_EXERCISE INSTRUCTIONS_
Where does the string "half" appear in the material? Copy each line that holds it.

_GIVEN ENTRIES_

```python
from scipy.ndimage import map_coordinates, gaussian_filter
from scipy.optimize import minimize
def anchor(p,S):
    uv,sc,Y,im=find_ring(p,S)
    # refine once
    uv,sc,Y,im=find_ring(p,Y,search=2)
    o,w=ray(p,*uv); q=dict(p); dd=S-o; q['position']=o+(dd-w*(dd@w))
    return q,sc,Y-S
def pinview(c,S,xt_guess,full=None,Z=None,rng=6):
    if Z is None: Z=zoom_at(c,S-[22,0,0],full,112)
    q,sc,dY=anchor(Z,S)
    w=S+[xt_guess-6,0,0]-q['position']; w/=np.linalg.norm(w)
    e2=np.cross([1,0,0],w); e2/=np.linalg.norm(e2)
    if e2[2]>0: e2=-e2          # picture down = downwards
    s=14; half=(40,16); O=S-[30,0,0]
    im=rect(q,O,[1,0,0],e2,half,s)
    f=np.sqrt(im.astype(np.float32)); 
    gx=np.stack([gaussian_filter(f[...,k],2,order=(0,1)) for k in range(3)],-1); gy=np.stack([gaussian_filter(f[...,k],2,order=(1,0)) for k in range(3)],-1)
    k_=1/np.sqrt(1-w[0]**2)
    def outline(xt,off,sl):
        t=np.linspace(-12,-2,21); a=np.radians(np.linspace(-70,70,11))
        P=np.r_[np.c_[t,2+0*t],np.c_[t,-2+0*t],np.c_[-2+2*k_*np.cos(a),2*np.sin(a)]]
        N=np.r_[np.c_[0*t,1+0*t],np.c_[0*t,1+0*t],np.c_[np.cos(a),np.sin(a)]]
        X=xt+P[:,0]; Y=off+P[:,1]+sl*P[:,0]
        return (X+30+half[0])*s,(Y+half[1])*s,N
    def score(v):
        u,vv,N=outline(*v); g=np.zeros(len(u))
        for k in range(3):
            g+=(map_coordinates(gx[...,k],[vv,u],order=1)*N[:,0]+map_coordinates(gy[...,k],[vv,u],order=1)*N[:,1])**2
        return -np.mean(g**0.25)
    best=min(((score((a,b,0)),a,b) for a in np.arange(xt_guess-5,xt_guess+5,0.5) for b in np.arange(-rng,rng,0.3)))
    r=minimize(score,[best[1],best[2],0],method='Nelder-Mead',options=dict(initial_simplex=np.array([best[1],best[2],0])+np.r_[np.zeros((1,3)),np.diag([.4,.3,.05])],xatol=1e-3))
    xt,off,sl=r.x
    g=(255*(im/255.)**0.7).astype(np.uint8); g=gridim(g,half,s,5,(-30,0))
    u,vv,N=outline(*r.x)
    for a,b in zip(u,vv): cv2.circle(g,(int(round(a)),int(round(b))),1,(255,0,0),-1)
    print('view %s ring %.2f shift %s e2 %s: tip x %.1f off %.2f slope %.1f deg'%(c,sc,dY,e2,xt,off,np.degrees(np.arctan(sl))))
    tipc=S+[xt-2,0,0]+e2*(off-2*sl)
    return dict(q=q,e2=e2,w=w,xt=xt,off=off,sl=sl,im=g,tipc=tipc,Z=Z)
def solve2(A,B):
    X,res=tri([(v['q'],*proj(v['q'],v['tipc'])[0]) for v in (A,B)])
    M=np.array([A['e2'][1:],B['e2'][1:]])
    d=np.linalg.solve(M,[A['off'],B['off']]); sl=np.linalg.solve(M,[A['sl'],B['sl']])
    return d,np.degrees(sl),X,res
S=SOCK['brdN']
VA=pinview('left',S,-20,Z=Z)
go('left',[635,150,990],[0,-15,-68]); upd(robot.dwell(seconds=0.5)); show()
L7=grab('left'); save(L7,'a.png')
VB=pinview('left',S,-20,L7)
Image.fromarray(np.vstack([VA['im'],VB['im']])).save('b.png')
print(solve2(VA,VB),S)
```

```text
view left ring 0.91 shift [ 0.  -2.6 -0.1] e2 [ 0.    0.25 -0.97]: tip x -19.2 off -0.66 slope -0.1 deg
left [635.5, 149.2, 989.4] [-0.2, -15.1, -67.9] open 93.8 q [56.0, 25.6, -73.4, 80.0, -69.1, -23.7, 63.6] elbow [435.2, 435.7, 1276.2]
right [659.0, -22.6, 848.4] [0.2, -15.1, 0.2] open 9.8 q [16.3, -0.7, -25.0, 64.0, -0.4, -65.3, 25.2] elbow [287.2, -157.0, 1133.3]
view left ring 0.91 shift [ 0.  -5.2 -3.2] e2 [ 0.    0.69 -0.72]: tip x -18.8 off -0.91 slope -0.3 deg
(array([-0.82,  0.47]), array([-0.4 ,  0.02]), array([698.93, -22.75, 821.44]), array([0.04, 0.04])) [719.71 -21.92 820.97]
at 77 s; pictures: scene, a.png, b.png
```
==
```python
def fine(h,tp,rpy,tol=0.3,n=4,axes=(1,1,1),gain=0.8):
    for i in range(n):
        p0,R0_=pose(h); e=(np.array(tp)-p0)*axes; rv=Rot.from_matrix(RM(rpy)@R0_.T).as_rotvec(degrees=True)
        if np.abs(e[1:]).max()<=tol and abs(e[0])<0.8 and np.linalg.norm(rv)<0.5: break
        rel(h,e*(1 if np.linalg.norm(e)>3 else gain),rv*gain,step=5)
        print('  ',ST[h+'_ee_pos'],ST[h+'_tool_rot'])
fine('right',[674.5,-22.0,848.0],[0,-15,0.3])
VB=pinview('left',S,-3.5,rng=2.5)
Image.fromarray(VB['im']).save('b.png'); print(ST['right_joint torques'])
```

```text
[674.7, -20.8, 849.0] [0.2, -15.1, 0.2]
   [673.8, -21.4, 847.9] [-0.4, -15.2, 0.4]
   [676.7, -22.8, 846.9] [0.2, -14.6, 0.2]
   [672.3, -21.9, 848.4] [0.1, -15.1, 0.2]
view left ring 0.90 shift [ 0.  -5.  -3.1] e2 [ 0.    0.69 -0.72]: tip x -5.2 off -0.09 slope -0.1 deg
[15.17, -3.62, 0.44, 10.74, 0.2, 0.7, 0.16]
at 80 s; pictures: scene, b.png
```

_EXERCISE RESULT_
    s=14; half=(40,16); O=S-[30,0,0]
    im=rect(q,O,[1,0,0],e2,half,s)
        return (X+30+half[0])*s,(Y+half[1])*s,N
    g=(255*(im/255.)**0.7).astype(np.uint8); g=gridim(g,half,s,5,(-30,0))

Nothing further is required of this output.